I suppose I can say that despite the sick tummy and the aches and the sleepiness, it was kind of nice to have quality cuddle time with Jack all day Monday. He was content to sit on my burbling stomach (oof!) and chew on a toy or two, or lay his little head down and suck his thumb, and although I hated to see him ill, being clsoe to him made me feel better. Now he’s suffering from a bit of Mommy Attachment Disorder, which is to say he wants to be attached to Mommy all the time . Today he went back to the babysitter, so provided he survives the day without me I’m hoping he’ll become his normal, self-sufficient little self again.
It’s been quite a few days. Phew. Although I haven’t gotten to hold and play with Ella nearly as much as I’d hoped, I have been smiling at her from across the room and she has been smiling back. Golly, that kid has a smile that wrecks you. A toothless grin that spreads across her whole tiny, elfin little face, it just melts my heart. She’s really starting to develop a little personality, and it is as mellow and sweet as can be. I love social babies, and I feel so lucky that both my own boy and my little niece are such enthusiastic, people lovin’, smile-crazy babies. Maybe next time we see her I won’t be a germ farm and can play with her some more.

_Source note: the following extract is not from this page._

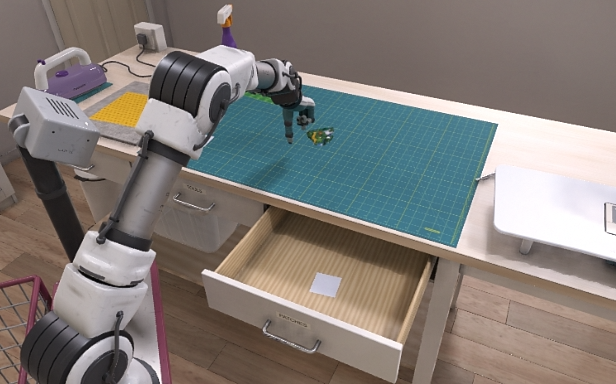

So that’s the update. I hope you readers give this one a miss – man, Sunday night rates as one of the Top Ten Worst Nights of My Life*. Wish my MIL luck in getting through it herself. I’ll be back with non-puke related news later in the week!
*I almost was going to write a blog post with that title, and then decided it was not a topic that I wanted to recall, nor was it one that many people would want to read.